For T-Co., a video series showcasing their products attracts inbound leads and complements social media advertising.

During this step, T-Co. calculated that increasing mailer activity according to the new goals would lead to a total spend of $12,000/month (an increase of only $6,000 due to bulk ordering rates), but that this increase would only lead to a gain in B2B clients.

To pursue new homeowner clientele via digital marketing, Wendy consulted with a marketing agency about what it would cost to attract 2500 new leads each month. The marketing agency suggested starting with a monthly SMM budget, which includes the cost of ads and the cost of professional management, of $12,500/month. In addition to ads, the digital marketing agency suggested a how-to video series at a one-time cost of $12,000. The idea would be to attract inbound leads, potential customers actively searching for a product like T-Co.’s.

Learn about cost per lead, and two other key marketing metrics.

7. Choose channels for max marketing ROI. (Sounds simple enough.)

You’ve made it so far into this process (or at least into this blog post, which is a feat in itself)! Now for the toughest part: making a decision based on what you’ve learned.

There may be more than one possibility for reframing your marketing strategy and practices. As a savvy businesswoman or man, you know there is no guaranteed success formula, but now you have valuable information you can use to move your marketing up to the next level.

What do you think T-Co. decided to do? Because T-Co.’s average kit costs $2,000, meeting a sales goal of 175 per month would make pursuing both the mailer and the social media marketing campaigns feasible ($24,500 would be exactly 7% of their gross revenue), but the video series—and the inbound leads— would be out of reach; plus, it would put a strain on their finances in the short term.

After discussing their options as a team and with the marketing agency, T-Co. decided to only slightly increase their current mailer circulation and to invest in the full Social Media Marketing campaign. They also decided to purchase the video series but decided to spread out filming and payments over six months.

Their efforts will help both in the short term, generating awareness, and the long term: using a new lead capture form on their website, T-Co. and Wendy will be able to gather information from website visitors interested in staying in touch, further capitalizing on the excellent ongoing relationship T-Co. has with builders and homeowners alike.

8. Track ROI, rinse, and repeat!

Depending on your marketing platform, reevaluate every three months to one year.

Depending on your marketing platform, reevaluate every three months to one year.

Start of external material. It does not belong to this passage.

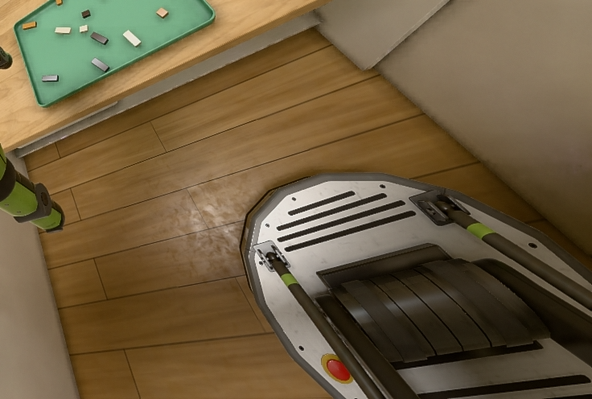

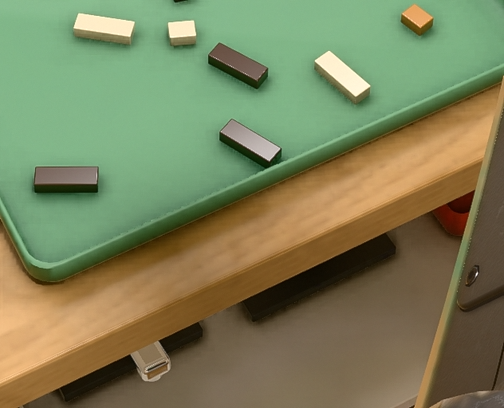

As you implement your plan, track the big three: leads, sales, and cost per sale. You and your marketing provider will most likely need to work together closely to form a complete picture. In time, you’ll be able to see what’s working, particularly from where you are attracting the most inbound leads (See Step 4). Then, you can make adjustments accordingly, further optimizing your marketing efforts and getting the most out of your work, whether it’s old school, new school, or a combination of both.